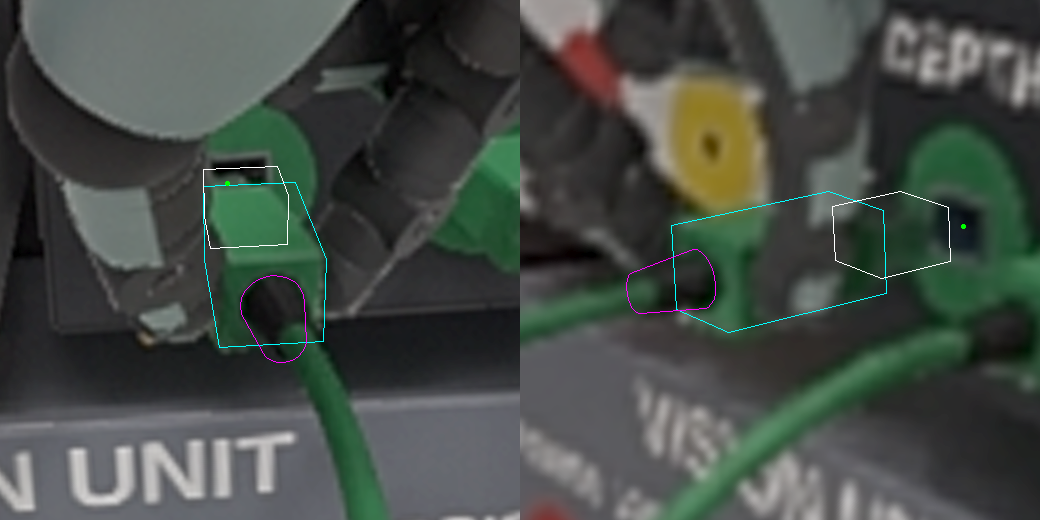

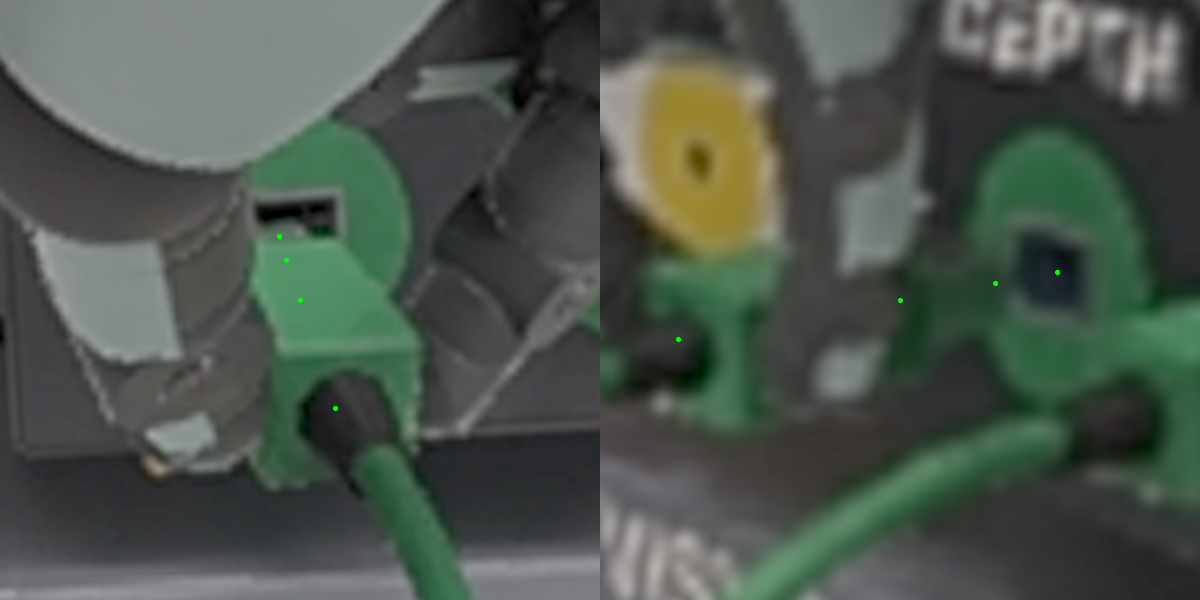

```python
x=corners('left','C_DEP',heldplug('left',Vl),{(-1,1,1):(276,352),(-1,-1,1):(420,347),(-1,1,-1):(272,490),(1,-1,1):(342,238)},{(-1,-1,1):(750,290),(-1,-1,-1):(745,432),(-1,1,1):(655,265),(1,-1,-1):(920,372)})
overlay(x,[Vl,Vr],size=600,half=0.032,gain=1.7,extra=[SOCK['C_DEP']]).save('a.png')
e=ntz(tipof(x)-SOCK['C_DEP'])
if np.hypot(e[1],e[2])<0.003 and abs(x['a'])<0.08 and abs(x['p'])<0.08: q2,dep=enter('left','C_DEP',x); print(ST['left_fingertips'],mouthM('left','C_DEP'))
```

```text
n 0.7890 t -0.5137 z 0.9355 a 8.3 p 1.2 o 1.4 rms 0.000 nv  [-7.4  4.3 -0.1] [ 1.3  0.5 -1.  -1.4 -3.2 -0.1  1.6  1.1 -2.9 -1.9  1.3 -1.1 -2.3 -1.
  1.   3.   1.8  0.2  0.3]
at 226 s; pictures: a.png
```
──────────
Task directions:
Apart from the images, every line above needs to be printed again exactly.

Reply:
```python
x=corners('left','C_DEP',heldplug('left',Vl),{(-1,1,1):(276,352),(-1,-1,1):(420,347),(-1,1,-1):(272,490),(1,-1,1):(342,238)},{(-1,-1,1):(750,290),(-1,-1,-1):(745,432),(-1,1,1):(655,265),(1,-1,-1):(920,372)})
overlay(x,[Vl,Vr],size=600,half=0.032,gain=1.7,extra=[SOCK['C_DEP']]).save('a.png')
e=ntz(tipof(x)-SOCK['C_DEP'])
if np.hypot(e[1],e[2])<0.003 and abs(x['a'])<0.08 and abs(x['p'])<0.08: q2,dep=enter('left','C_DEP',x); print(ST['left_fingertips'],mouthM('left','C_DEP'))
```

```text
n 0.7890 t -0.5137 z 0.9355 a 8.3 p 1.2 o 1.4 rms 0.000 nv  [-7.4  4.3 -0.1] [ 1.3  0.5 -1.  -1.4 -3.2 -0.1  1.6  1.1 -2.9 -1.9  1.3 -1.1 -2.3 -1.
  1.   3.   1.8  0.2  0.3]
at 226 s; pictures: a.png
```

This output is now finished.